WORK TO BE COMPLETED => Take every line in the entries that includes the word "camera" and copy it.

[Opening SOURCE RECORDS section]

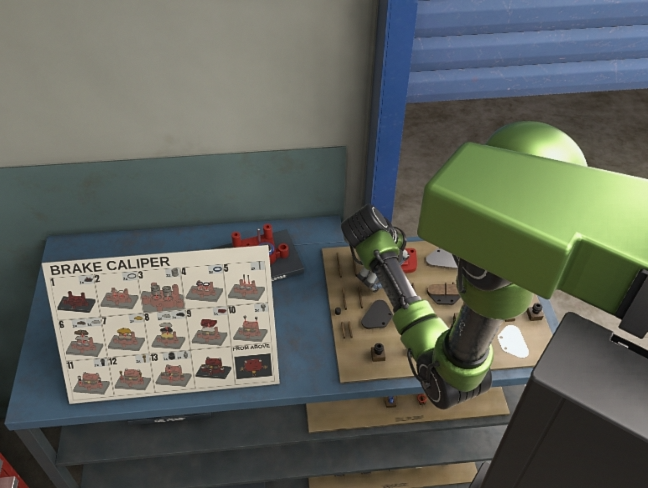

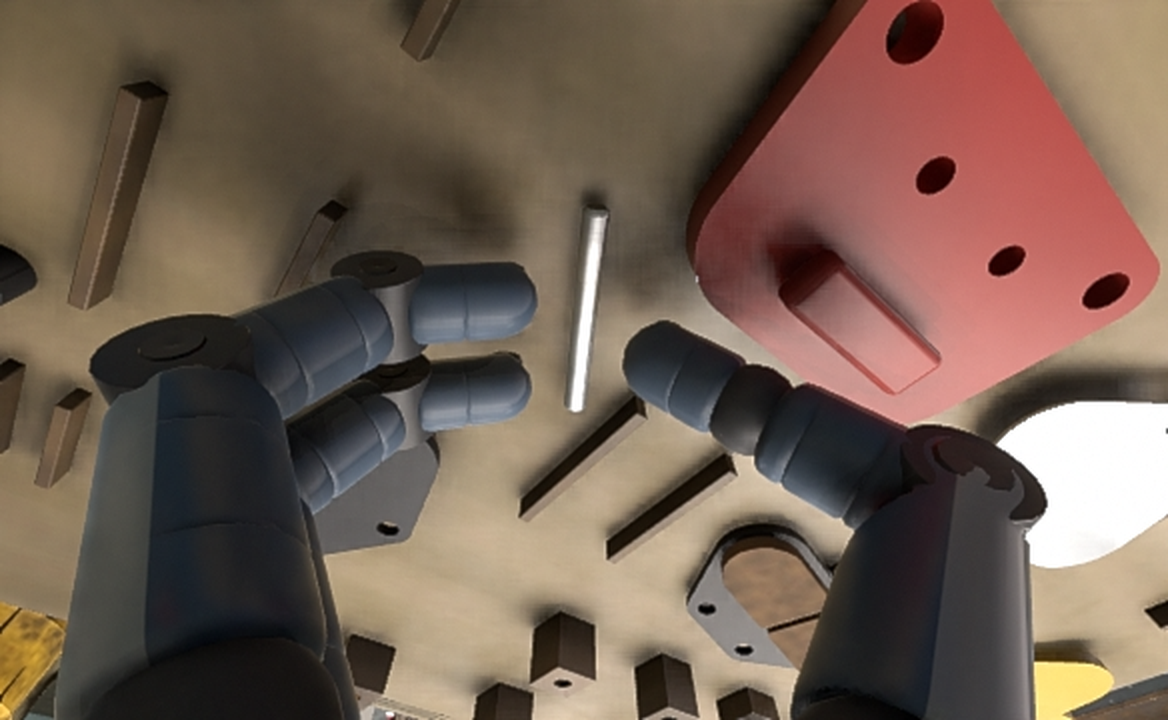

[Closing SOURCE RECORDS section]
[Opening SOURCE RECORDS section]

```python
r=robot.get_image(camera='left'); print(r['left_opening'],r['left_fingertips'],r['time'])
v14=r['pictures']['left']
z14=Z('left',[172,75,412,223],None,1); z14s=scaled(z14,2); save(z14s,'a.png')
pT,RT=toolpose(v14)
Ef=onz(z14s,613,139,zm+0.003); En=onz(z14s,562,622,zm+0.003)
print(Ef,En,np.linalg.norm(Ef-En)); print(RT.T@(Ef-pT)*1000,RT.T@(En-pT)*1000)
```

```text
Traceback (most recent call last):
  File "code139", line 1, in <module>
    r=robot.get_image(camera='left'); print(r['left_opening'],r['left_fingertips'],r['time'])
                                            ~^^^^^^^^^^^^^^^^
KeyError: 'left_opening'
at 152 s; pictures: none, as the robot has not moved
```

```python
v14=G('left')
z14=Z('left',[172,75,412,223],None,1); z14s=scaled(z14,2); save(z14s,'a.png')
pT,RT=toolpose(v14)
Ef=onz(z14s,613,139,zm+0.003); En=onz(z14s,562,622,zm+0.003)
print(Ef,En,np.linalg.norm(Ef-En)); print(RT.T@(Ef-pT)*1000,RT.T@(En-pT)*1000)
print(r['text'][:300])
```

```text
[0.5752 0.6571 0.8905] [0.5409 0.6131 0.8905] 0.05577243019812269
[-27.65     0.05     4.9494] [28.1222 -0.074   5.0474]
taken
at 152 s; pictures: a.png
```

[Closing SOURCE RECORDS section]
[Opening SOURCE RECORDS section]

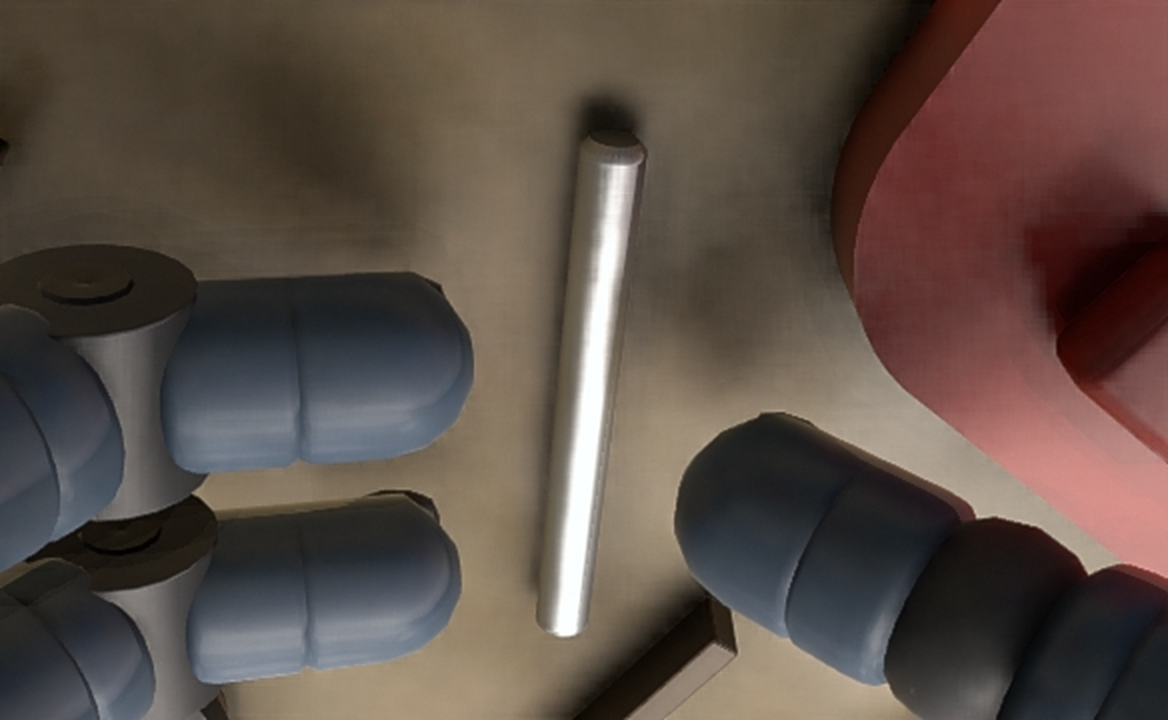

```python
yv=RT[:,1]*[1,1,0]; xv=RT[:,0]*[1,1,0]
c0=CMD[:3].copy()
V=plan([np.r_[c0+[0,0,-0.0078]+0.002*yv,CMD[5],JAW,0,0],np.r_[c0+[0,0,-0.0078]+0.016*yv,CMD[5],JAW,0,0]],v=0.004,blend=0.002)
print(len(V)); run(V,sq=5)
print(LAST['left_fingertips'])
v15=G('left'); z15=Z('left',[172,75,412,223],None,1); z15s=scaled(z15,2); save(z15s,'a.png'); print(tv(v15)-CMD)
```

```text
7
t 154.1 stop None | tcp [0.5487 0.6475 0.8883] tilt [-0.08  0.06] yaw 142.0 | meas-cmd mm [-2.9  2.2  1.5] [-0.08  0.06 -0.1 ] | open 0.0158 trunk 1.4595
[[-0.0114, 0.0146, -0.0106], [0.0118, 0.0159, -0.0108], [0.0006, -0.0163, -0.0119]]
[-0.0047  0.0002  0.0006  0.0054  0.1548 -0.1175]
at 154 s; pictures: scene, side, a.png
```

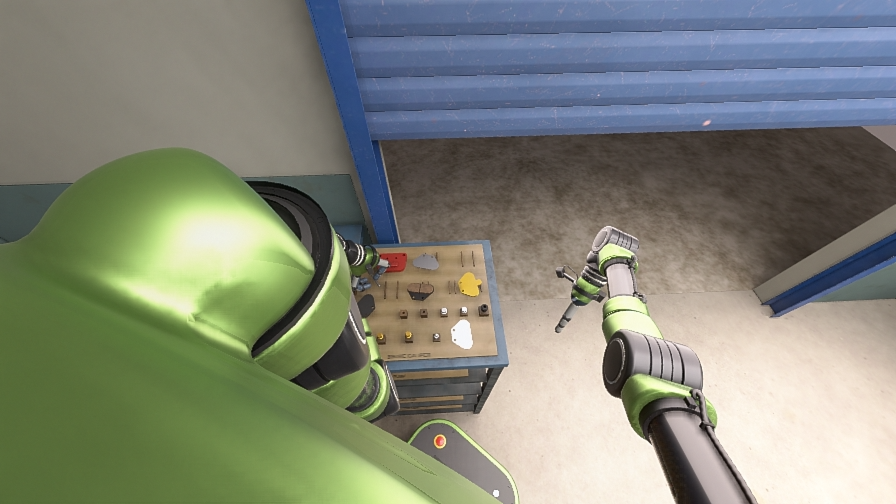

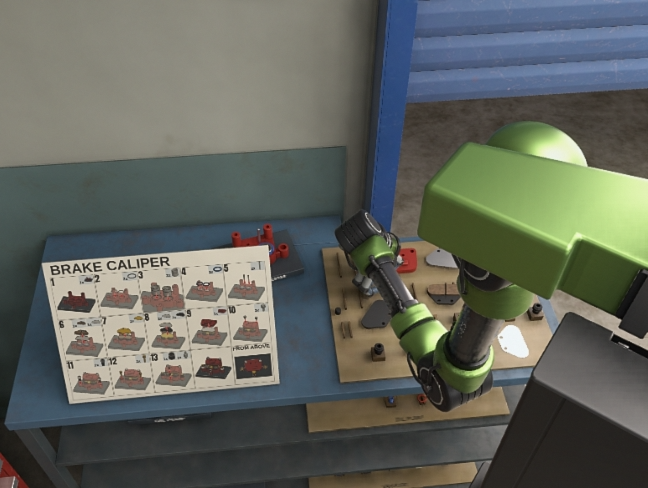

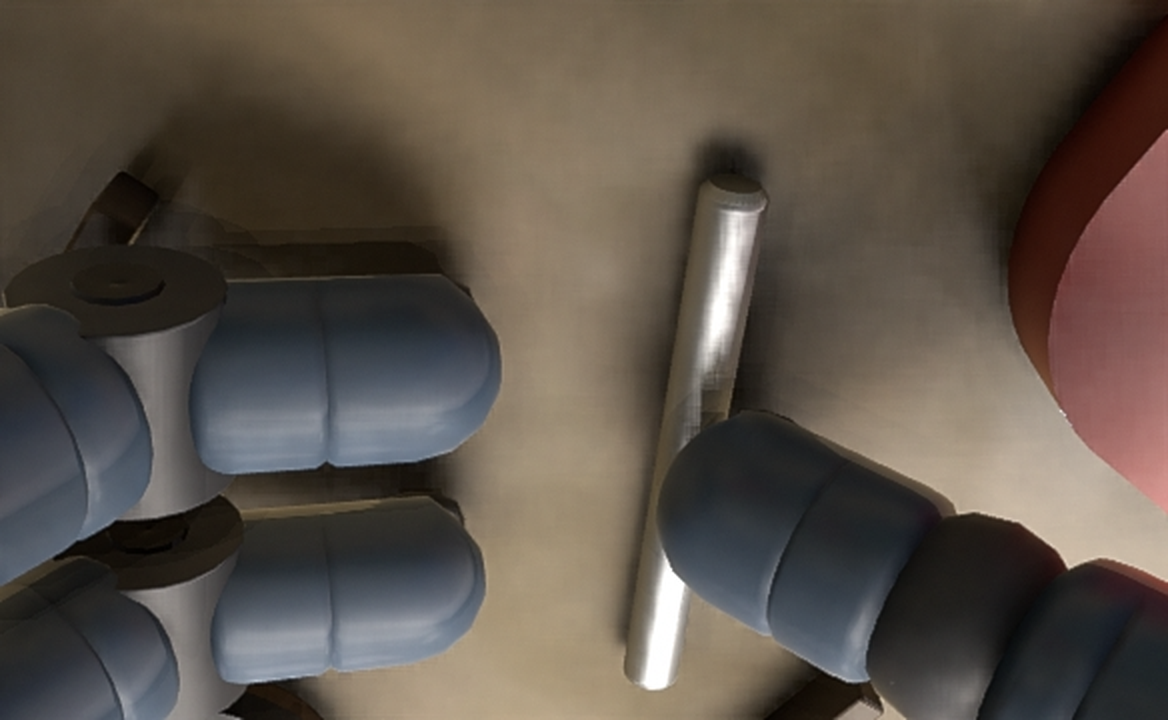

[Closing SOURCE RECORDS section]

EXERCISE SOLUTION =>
r=robot.get_image(camera='left'); print(r['left_opening'],r['left_fingertips'],r['time'])
    r=robot.get_image(camera='left'); print(r['left_opening'],r['left_fingertips'],r['time'])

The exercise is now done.